Radar is awesome.
When most people think of radar, they imagine a line sweeping around an old CRT display with its characteristic green hue – interrupted by approaching aircraft, or perhaps distant ships over the horizon. While our experience with cameras and GPS has remained up-to-date as hardware has advanced, our perceptions of radar are largely based on a sensor of the past. And even among roboticists who should know a little more about available sensors, this technology is underutilised.
However, radar has advanced far beyond the point of crude object detection and is changing the way mobile robots navigate. Navtech’s FMCW scanning radar allows us to observe the world in 400 equally-spaced azimuthal slices, each containing 2000 range measurements. This equates to a circular 360-degree scan of the environment, 500 metres all around, at a resolution of 0.25 metres per bin. These 800 000 readings update 4 times every second and tell us about the scene structure in great detail, making radar useful for far more than just detecting what large metallic objects might be approaching us. By observing the static environment itself, we can determine our pose in the world – as previously demonstrated and summarised here as Radar Odometry (RO).
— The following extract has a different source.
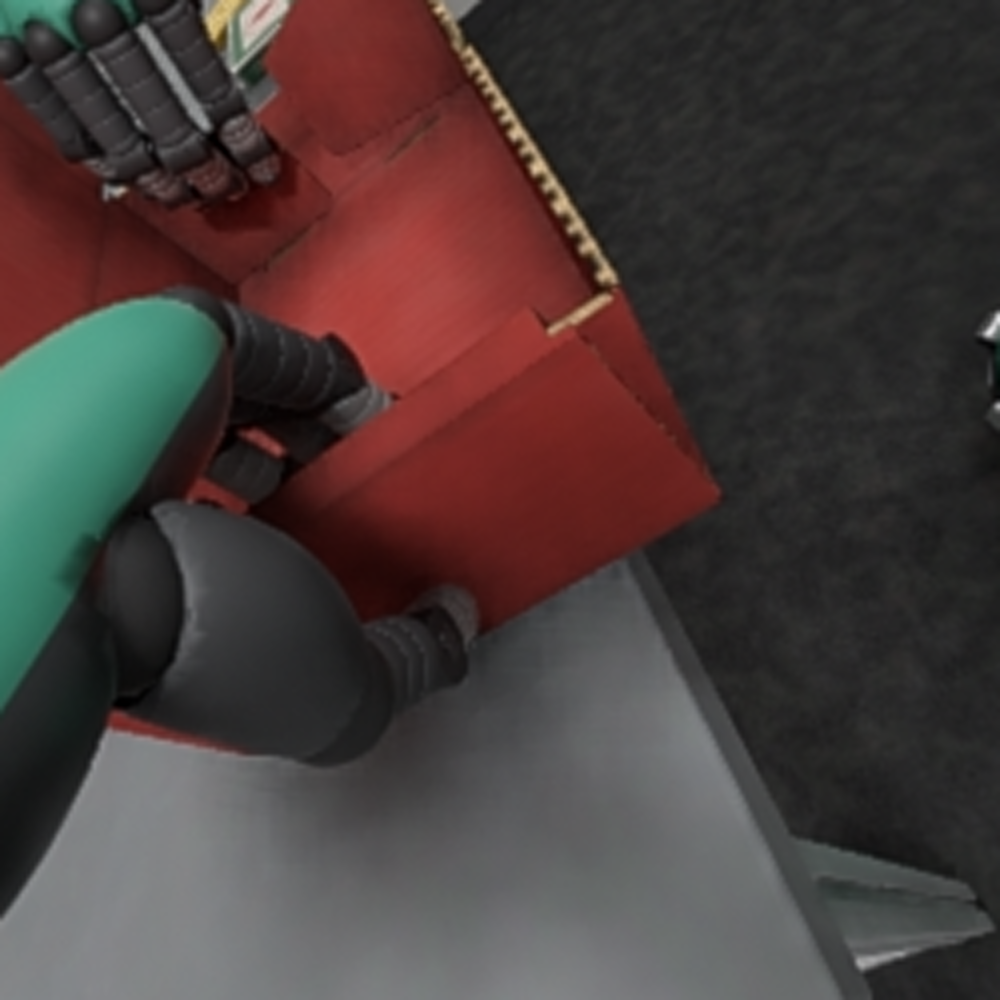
And while cameras, lidar, and GPS have been successful in pose estimation and localisation tasks, they fail under certain challenging conditions. Cameras don’t function in direct sunlight, lidar isn’t great in the rain, and GPS won’t work indoors. Although a multi-sensor approach allows us to use sensors with different failure modes to achieve robust autonomy, none of these offer something our radar does – reliable performance in any lighting and weather conditions, at any time of day or night, with no external infrastructure, indoors or on top of a volcano (more on this later).
As mentioned earlier, radar measurements are arranged in azimuths, each containing a set number of range bins. The radar takes 2000 measurements along a fixed azimuth at different ranges that are 0.25 metres apart. It then rotates to the next azimuth and performs another measurement, repeating this process as it sweeps to 400 different angular positions. To image our radar data, each of these azimuth readings can be made into a line of pixels, where each column represents a single azimuth with range bins (pixels) near the bottom of the image corresponding to nearby objects (right portion of video shows this angle vs range image). Alternatively, for a more intuitive visualisation, we can wrap these azimuth readings around a centre point and arrange them into a Cartesian image that provides an overhead view of the scene in XY coordinates (left portion of video). The following clip gives an idea as to what our data looks like once it has been imaged:
Video showing both views of radar data from the Oxford 10k loop.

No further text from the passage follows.